How homograph attacks can present a spoofed, malicious link, and a case where a secure connection doesn’t guarantee a safe site.
While trying to catch up with a huge backlog of recent email and potential blog topics, I came across this article that Graham Cluley posted a few days ago on Internationalized Domain Name (IDN) homograph attacks, the kind of spoofing attack where a site address looks legitimate but is not what it seems because a character or characters has been substituted deceptively (a technique very commonly used in phishing). The example central to Graham’s article is the work of security researcher Paul Moore, who registered the domain IIoydsbank.co.uk and then invited Twitter users to spot the difference. Just to make things more interesting, Moore bought a TLS certificate from Cloudflare for his site so that it showed the green padlock that is meant to reassure us that all is secure.
Clearly we shouldn’t overestimate the security conferred by that little graphic and the magic ‘https’ at the start of URLs. Apart from the fact that phishing sites and pop-ups have often made use of fake padlock graphics, the fact that traffic is encrypted doesn’t mean that the traffic can’t be malicious. However, Lloyds’ customers are not in danger from IIoydsbank.co.uk, since Moore has apparently transferred the domain to the real Lloyds.
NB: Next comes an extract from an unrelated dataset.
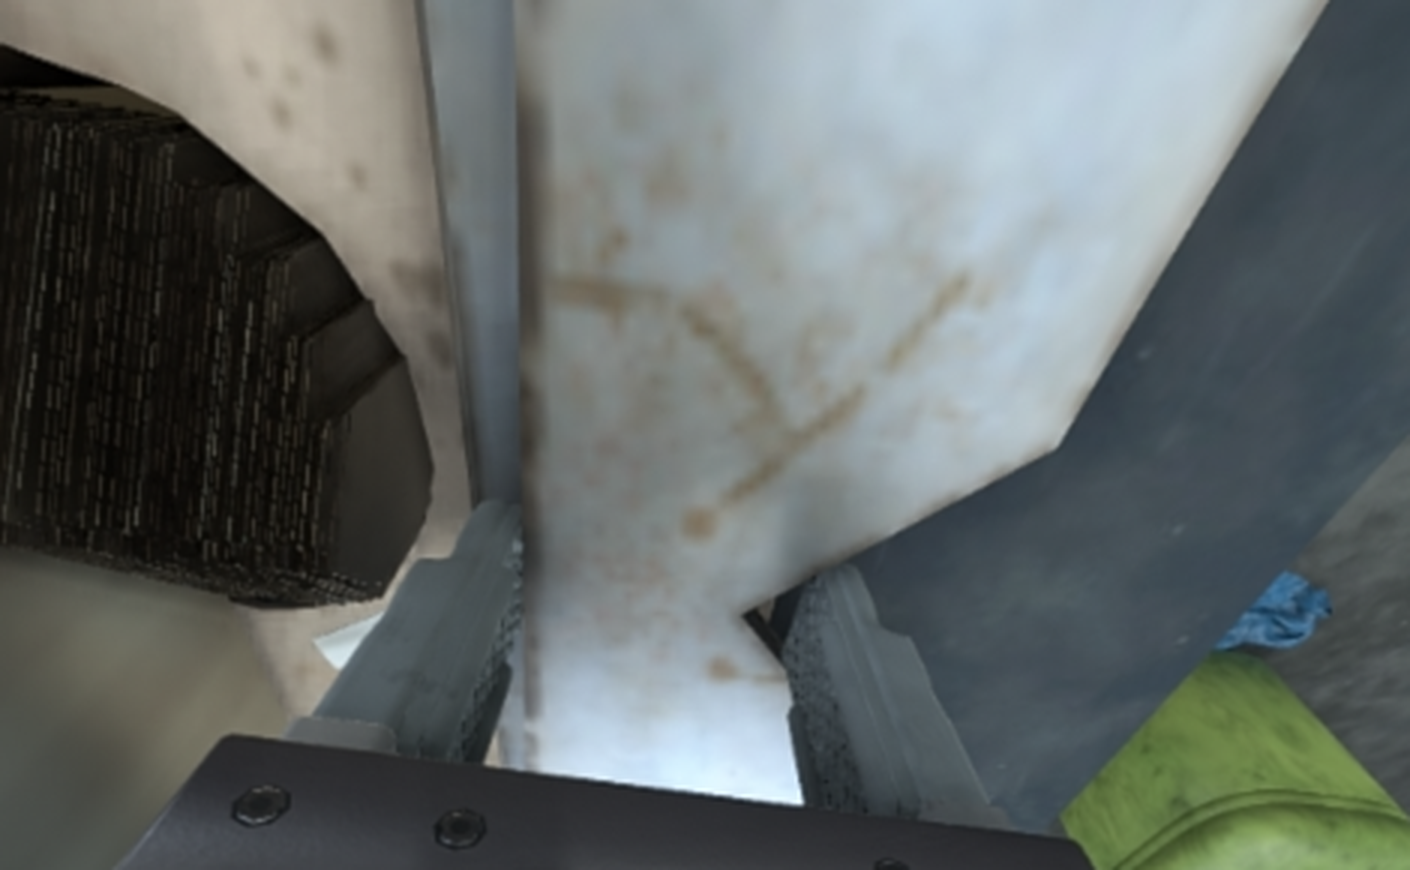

In fact, this is a pretty basic example of a long-known attack. Sorry, but I’m going to quote myself (from an earlier article here), starting with a ‘simplistic example’
‘… like IIoydsbank.com, where I’ve substituted a capital I [i] for each of the two Ls at the beginning.’ A common variation today is to use a homoglyph: in the Unicode character set there are many characters that look to the casual eye (at least in some fonts) very much like others, but are for purposes of identifying a web address completely different.
(It seems to have become a convention in security that we can’t look at fake bank sites without mentioning Lloyds, in much the same way that we can’t talk about public key cryptography without using Alice and Bob as examples.)
To take another example from the same blog that I expanded on in a later article for ITSecurity, in the right font, a lower case ‘o’ is indistinguishable from an omicron. The example below is a screenshot from Notepad, where I used an omicron instead of an ‘o’ in one of the two versions of welivesecurity.com.
The first one is the ‘fake’, in case you were wondering.
Since I don’t think there’s such a thing as a .com domain where the middle character is an omicron, that might not be the best example. But I suspect that there are plenty of financial institutions whose names include a spoofable ‘o’, and there are plenty of other usable homographs: fortunately, they work better in some fonts than others, so in some contexts they are much easier to distinguish.
Only when I came upon Graham’s article as cited above did I realize that he’d actually looked at this issue in a WeLiveSecurity article before I did, else I’d have drawn attention to it in my own more recent articles, as it’s a pretty neat summary.
However, as Martijn Grooten pointed out in a Virus Bulletin article last year:
In practice, hardly any homoglyph attacks have been seen in the wild, despite the technology having been widely implemented.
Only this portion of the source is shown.